8. Personal Study Plan
My computer graphics study plan has three layers.
8.1 Classical Graphics Layer
Main topics:
- geometry;
- transformations;
- meshes;
- rasterization;
- shading;
- texture mapping;
- ray tracing.
Goal:
- understand the forward rendering pipeline;
- build intuition for 3D representation;
- connect graphics with camera geometry.
8.2 Neural Graphics Layer
Main topics:
- differentiable rendering;
- NeRF;
- dynamic NeRF;
- 3D Gaussian Splatting;
- neural implicit surfaces;
- neural scene representations.
Goal:
- understand how neural networks represent and render 3D scenes;
- learn how image supervision can train 3D models;
- connect neural rendering with 3D perception.

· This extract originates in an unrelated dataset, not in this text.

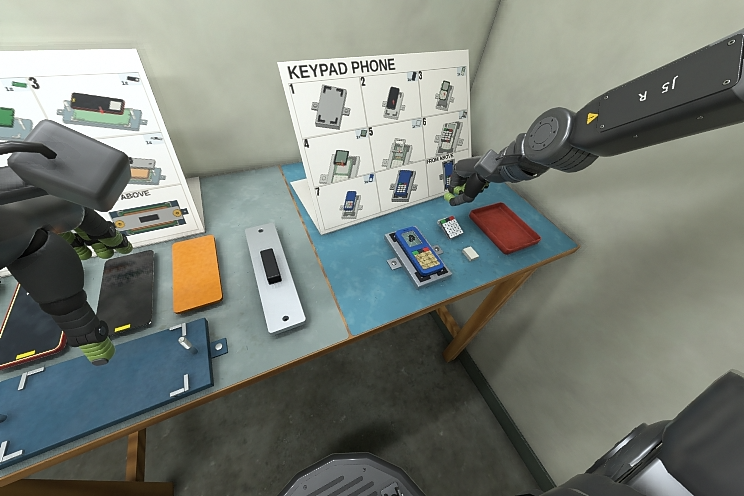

8.3 Autonomous Driving and Embodied Layer
Main topics:
- simulation;
- synthetic data;
- occupancy representation;
- dynamic scene modeling;
- differentiable perception;
- occupancy world models.
Goal:
- connect computer graphics to my research in autonomous driving perception;
- understand how graphics-based representations can support predictive 3D scene understanding;
- explore future links between neural rendering, collaborative perception, and embodied AI.
Closing Remarks
Computer graphics provides the forward model of vision: how 3D worlds produce images. Computer vision solves the inverse problem: how images reveal 3D worlds.
For my PhD preparation, I want to understand both sides.

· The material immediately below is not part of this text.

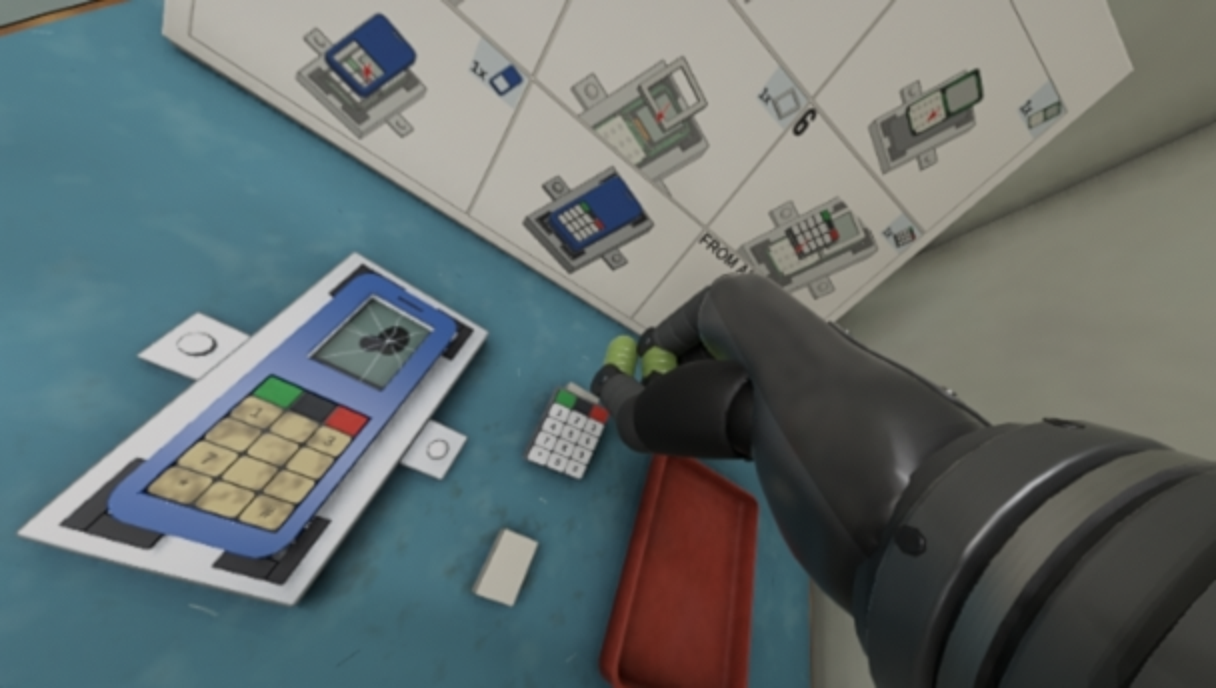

The most important connections are:
- geometry explains 3D structure;
- rendering explains image formation;
- differentiable rendering connects images and optimization;
- NeRF represents scenes as continuous neural fields;
- 3D Gaussian Splatting provides efficient explicit neural scene representation;
- graphics-based simulation supports autonomous driving and embodied AI;
- occupancy world models connect 3D perception, prediction, and scene evolution.
This foundation will support my research in 3D perception, semantic occupancy prediction, collaborative perception, and occupancy-based world modeling.